PART THREE

ENERGY

The company is us. I mean myself and 100,000 other colleagues of mine. If we’re excited, knowing what we want to do, aligned, inspired, moving forward, learning, attracting better people than we are, all the time, [then] the company is moving in that direction. It’s progressing. It’s growing.

—Carlos Brito, CEO, AB InBev

No one ever washes a rental car.

Unless you feel real ownership—real connection—you will never devote the extra energy needed to make something better. The same is true in business. Unless your employees feel engaged, even inspired, by the work they are doing, they will not invest their discretionary energy in the company, its customers, or its success.

In this part of the book, we introduce the third factor affecting performance. As it turns out, organizational energy is the single most powerful factor we measured, raising the average company twenty-four points on the productivity index.

Energy is intangible, but we all know it when we see it. Engaged employees bring commitment and enthusiasm to their work and apply it to their jobs every day. Some companies’ cultures seem almost to generate energy. And high-energy organizations can accomplish amazing things. (Ever check out the “Best Places to Work” lists? Most of those companies deliver dramatically better financial results than others.) Engagement and a strong culture multiply the impact of your company’s two scarcest resources, time and talent. They allow you to punch above your weight, to accomplish more with less.

Chapter 6 focuses on engagement, which has been an intractable problem for most companies. Our survey found that the average company engages barely a third of its workforce and must put up with nearly a tenth who are actively dissatisfied. While we expected to see engagement correlated with productivity, we were surprised by two things. One was the size of the multiplier: engagement really makes a difference. The other was the gains that come from what our respondents saw as inspired employees. The survey indicates that inspired employees are 90 percent more productive than engaged employees, and more than twice as productive as employees who are merely satisfied.

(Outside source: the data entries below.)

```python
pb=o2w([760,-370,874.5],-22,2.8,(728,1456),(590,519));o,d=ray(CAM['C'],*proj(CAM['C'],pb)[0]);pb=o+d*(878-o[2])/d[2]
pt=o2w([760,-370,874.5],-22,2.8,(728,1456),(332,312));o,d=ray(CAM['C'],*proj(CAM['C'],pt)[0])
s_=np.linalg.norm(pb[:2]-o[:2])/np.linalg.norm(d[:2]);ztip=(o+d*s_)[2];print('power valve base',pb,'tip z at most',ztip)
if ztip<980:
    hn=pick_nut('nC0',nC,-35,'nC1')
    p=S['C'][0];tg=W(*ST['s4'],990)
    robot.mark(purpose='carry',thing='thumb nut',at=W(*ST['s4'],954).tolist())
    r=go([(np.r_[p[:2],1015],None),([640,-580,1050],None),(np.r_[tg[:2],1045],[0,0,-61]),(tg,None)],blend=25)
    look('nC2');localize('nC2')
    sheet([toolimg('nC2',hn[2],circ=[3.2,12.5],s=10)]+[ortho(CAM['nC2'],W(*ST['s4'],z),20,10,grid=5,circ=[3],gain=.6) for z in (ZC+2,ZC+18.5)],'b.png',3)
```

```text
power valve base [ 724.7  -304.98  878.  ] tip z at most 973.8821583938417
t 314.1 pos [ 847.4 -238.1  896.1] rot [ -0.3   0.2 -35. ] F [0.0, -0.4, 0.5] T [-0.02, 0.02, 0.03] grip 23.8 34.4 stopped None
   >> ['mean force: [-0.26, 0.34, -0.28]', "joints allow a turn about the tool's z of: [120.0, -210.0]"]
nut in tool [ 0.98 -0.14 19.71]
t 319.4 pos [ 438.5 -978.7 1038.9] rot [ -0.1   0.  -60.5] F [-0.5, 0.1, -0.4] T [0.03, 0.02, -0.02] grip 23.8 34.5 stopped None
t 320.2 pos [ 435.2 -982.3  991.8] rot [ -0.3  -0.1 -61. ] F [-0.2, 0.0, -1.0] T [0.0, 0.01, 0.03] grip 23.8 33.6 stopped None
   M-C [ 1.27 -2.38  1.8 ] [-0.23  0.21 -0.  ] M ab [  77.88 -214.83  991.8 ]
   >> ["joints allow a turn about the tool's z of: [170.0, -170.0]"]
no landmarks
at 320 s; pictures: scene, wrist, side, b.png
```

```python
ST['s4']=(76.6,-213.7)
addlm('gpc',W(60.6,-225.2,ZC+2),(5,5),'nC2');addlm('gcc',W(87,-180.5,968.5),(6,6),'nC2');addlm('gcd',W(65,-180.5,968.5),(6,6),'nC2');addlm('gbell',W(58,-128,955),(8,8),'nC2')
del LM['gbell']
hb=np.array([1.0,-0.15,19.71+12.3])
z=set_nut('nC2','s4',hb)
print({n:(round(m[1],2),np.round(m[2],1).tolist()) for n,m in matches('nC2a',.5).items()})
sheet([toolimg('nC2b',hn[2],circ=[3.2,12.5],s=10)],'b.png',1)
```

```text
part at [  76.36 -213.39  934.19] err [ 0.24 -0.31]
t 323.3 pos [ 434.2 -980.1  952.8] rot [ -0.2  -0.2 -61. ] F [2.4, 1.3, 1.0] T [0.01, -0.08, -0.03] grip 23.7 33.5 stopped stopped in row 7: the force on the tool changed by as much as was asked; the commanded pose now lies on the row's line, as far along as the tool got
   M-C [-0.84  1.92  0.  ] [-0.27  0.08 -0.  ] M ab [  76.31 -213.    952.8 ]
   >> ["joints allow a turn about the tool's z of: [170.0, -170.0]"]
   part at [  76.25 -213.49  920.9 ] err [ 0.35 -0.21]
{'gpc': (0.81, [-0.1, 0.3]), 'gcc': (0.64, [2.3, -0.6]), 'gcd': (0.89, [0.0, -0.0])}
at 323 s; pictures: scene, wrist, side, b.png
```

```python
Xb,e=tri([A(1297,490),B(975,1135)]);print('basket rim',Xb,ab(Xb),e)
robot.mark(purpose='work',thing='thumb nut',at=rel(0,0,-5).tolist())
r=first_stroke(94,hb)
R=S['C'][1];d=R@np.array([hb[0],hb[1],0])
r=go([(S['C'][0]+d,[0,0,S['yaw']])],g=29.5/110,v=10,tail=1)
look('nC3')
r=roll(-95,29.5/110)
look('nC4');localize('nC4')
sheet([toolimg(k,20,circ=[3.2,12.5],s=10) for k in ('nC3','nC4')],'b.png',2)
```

Chapter 7 goes on to examine culture. A great culture creates employee energy; a toxic one destroys it. Think back to how you felt every time you started a new job or a new assignment. You were full of optimism about what you could accomplish. Some companies manage to sustain that kind of spirit through people’s entire careers. Every day brings new challenges and opportunities, and your energy builds over time as you work with other talented people to accomplish more than you thought possible. In other companies, alas, the new-employee spirit vanishes within weeks. Chapter 7 will show how the best companies’ cultures channel employees’ energy to achieve remarkable outcomes—and how you can reawaken that kind of culture in your company.